Dropbox wants to have an upper hand on Wall Street with keeping the price for IPO at $21 per share. This move by Dropbox is to lure investors but this is not a good deal for customers.

The consumers who are looking for a deal in cloud storage may ignore Dropbox as they can go for more liberal cloud storage like Google, Microsoft, Amazon, and Apple. In this digital world cloud storage is now a big issue for all consumers. The smartphones are available with limited storage and the data consumer stores are way more than the given storage space in smartphones. Consumers now looking for the cloud storage at an affordable price.

Physical hard drives are no more a reliable source for storing the data as they can get crashed and you may lose all your valuable data. Consumers now preferring cloud storage to store their files and data in a more secure way.  The big companies have multiple servers which ensure the safety of the data your store.

DropBox enters the business with having a good amount of consumers, but the giants like Google and Apple making an impact in the cloud storage industry have pushed back DropBox to backfoot. Other online backup firms like Backblaze and Carbonite offer cloud storage at an affordable price.
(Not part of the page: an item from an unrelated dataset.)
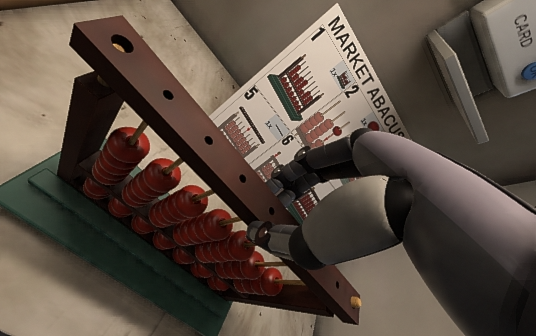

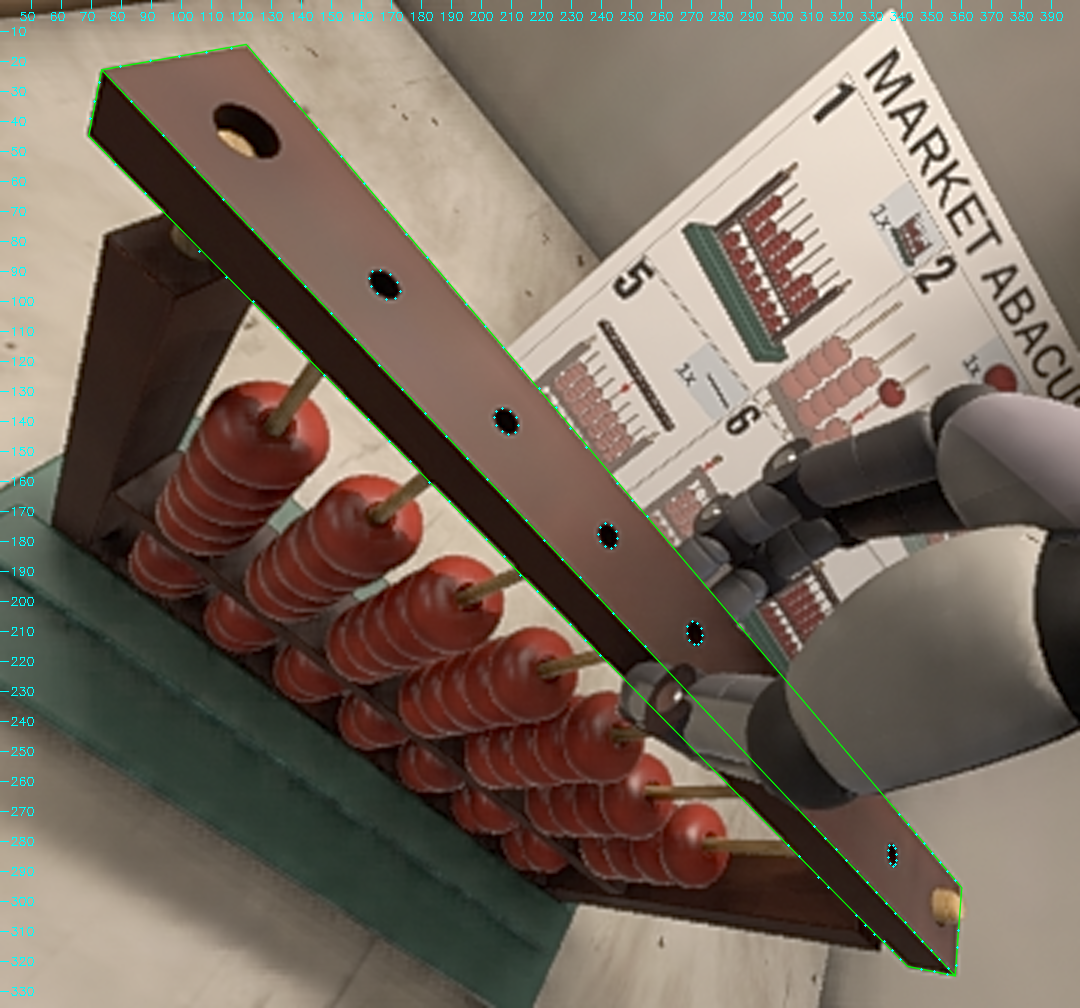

DropBox said it has 500 million users but among them only 11 million pay DropBox for premium services. The IPO is believed to be one of the biggest tech IPOs from 2017 Snap and raised about $3 billion. Patrick Moorhead who is an analyst with Poor insight Strategy says that consumers of DropBpx are “ a loss leader. “

Rivals of Dropbox also reveals their numbers but they don’t disclose the number of paying customers. Google says it has 800 million users and Apple says it has 782  million users. The cost of cloud storage by Dropbox is $120 yearly for 1 TB, Google charges $120 yearly for 1TB, Apple iCloud charges 2Tb for $120 per year and Amazon Drive charge $59.99 yearly and it is for unlimited storage.